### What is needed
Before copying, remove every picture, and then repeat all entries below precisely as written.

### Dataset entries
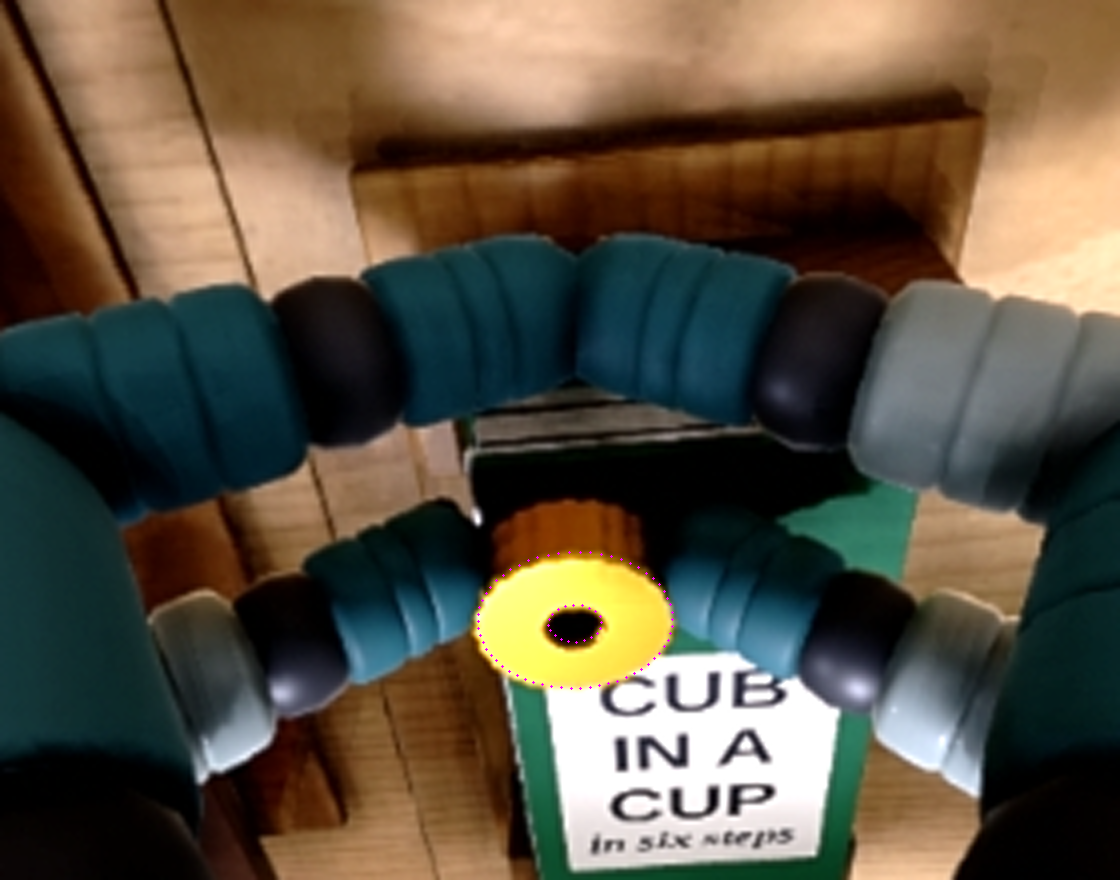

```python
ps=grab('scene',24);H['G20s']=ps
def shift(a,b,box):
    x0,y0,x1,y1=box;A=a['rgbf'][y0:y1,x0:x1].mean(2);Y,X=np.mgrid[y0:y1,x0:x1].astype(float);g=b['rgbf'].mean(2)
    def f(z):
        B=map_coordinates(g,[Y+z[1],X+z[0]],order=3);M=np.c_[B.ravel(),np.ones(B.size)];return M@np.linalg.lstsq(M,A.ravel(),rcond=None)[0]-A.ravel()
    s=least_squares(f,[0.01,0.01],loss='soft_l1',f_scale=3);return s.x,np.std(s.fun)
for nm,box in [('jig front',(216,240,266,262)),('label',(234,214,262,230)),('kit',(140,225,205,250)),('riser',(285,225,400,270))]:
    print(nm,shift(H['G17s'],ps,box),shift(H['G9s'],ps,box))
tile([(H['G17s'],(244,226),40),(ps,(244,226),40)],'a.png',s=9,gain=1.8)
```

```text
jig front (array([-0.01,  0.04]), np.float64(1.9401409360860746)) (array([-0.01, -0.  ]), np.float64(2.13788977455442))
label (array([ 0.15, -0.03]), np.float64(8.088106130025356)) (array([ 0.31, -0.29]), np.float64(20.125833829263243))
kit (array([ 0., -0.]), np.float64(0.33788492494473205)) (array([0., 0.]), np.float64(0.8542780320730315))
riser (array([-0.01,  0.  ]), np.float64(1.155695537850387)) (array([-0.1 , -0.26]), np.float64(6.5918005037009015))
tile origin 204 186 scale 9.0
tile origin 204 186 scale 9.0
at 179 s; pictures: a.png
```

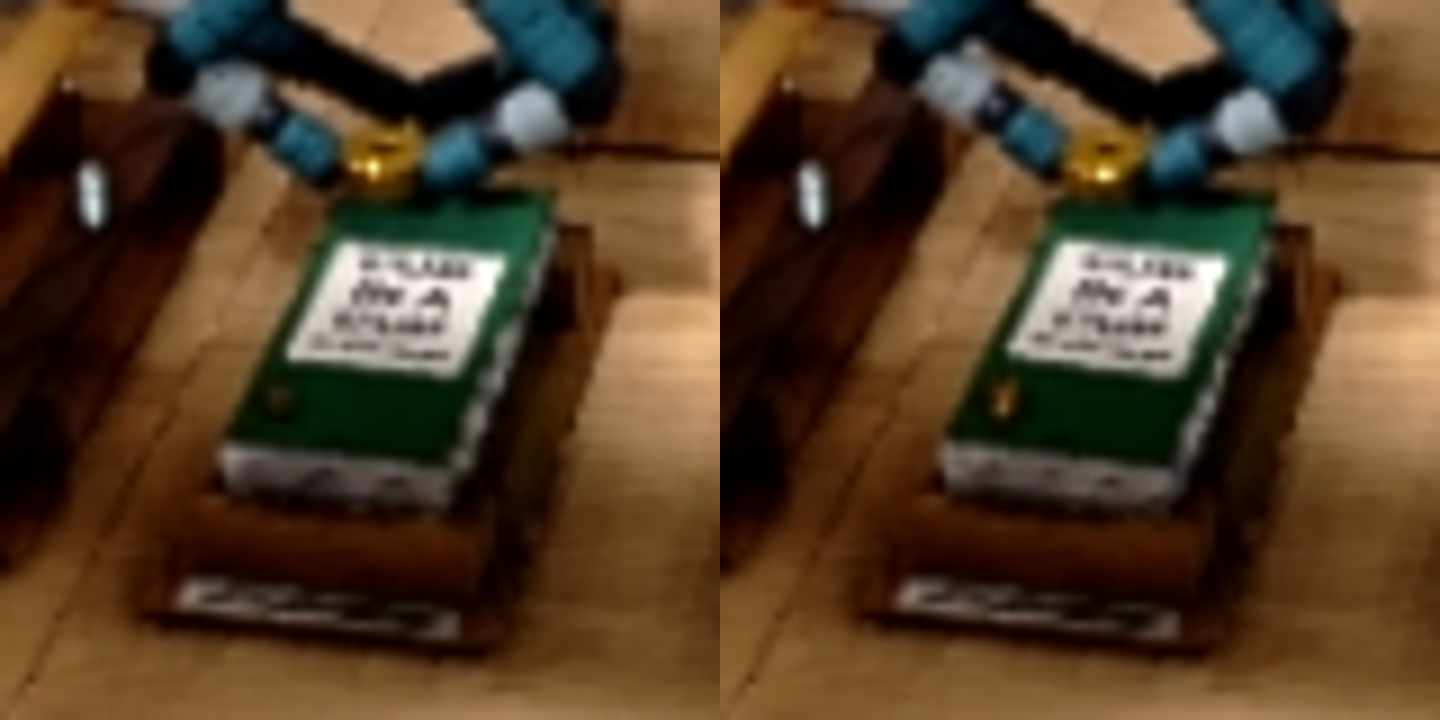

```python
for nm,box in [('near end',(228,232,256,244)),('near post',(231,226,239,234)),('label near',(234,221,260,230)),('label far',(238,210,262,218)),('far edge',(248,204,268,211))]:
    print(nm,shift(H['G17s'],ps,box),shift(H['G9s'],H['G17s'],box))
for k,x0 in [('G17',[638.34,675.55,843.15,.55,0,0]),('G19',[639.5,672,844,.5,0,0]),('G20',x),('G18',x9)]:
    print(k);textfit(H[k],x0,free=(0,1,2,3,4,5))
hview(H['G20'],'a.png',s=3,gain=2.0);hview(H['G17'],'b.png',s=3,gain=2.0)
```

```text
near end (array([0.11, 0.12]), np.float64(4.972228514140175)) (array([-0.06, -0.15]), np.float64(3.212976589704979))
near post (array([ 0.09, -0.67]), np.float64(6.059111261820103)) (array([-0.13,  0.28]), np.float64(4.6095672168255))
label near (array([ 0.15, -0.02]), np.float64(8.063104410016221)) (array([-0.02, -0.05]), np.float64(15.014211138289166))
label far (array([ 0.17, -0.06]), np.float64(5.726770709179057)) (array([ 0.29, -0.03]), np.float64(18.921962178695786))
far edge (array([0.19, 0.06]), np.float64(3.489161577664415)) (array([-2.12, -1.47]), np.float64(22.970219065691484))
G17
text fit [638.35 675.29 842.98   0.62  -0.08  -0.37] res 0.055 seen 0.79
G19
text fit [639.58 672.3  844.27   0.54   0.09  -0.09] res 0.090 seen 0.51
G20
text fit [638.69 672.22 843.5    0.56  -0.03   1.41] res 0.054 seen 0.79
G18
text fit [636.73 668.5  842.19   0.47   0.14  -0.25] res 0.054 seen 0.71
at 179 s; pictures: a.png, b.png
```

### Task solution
```python
ps=grab('scene',24);H['G20s']=ps
def shift(a,b,box):
    x0,y0,x1,y1=box;A=a['rgbf'][y0:y1,x0:x1].mean(2);Y,X=np.mgrid[y0:y1,x0:x1].astype(float);g=b['rgbf'].mean(2)
    def f(z):
        B=map_coordinates(g,[Y+z[1],X+z[0]],order=3);M=np.c_[B.ravel(),np.ones(B.size)];return M@np.linalg.lstsq(M,A.ravel(),rcond=None)[0]-A.ravel()
    s=least_squares(f,[0.01,0.01],loss='soft_l1',f_scale=3);return s.x,np.std(s.fun)
for nm,box in [('jig front',(216,240,266,262)),('label',(234,214,262,230)),('kit',(140,225,205,250)),('riser',(285,225,400,270))]:
    print(nm,shift(H['G17s'],ps,box),shift(H['G9s'],ps,box))
tile([(H['G17s'],(244,226),40),(ps,(244,226),40)],'a.png',s=9,gain=1.8)
```

```text
jig front (array([-0.01,  0.04]), np.float64(1.9401409360860746)) (array([-0.01, -0.  ]), np.float64(2.13788977455442))
label (array([ 0.15, -0.03]), np.float64(8.088106130025356)) (array([ 0.31, -0.29]), np.float64(20.125833829263243))
kit (array([ 0., -0.]), np.float64(0.33788492494473205)) (array([0., 0.]), np.float64(0.8542780320730315))
riser (array([-0.01,  0.  ]), np.float64(1.155695537850387)) (array([-0.1 , -0.26]), np.float64(6.5918005037009015))
tile origin 204 186 scale 9.0
tile origin 204 186 scale 9.0
at 179 s; pictures: a.png
```


```python
for nm,box in [('near end',(228,232,256,244)),('near post',(231,226,239,234)),('label near',(234,221,260,230)),('label far',(238,210,262,218)),('far edge',(248,204,268,211))]:
    print(nm,shift(H['G17s'],ps,box),shift(H['G9s'],H['G17s'],box))
for k,x0 in [('G17',[638.34,675.55,843.15,.55,0,0]),('G19',[639.5,672,844,.5,0,0]),('G20',x),('G18',x9)]:
    print(k);textfit(H[k],x0,free=(0,1,2,3,4,5))
hview(H['G20'],'a.png',s=3,gain=2.0);hview(H['G17'],'b.png',s=3,gain=2.0)
```

```text
near end (array([0.11, 0.12]), np.float64(4.972228514140175)) (array([-0.06, -0.15]), np.float64(3.212976589704979))
near post (array([ 0.09, -0.67]), np.float64(6.059111261820103)) (array([-0.13,  0.28]), np.float64(4.6095672168255))
label near (array([ 0.15, -0.02]), np.float64(8.063104410016221)) (array([-0.02, -0.05]), np.float64(15.014211138289166))
label far (array([ 0.17, -0.06]), np.float64(5.726770709179057)) (array([ 0.29, -0.03]), np.float64(18.921962178695786))
far edge (array([0.19, 0.06]), np.float64(3.489161577664415)) (array([-2.12, -1.47]), np.float64(22.970219065691484))
G17
text fit [638.35 675.29 842.98   0.62  -0.08  -0.37] res 0.055 seen 0.79
G19
text fit [639.58 672.3  844.27   0.54   0.09  -0.09] res 0.090 seen 0.51
G20
text fit [638.69 672.22 843.5    0.56  -0.03   1.41] res 0.054 seen 0.79
G18
text fit [636.73 668.5  842.19   0.47   0.14  -0.25] res 0.054 seen 0.71
at 179 s; pictures: a.png, b.png
```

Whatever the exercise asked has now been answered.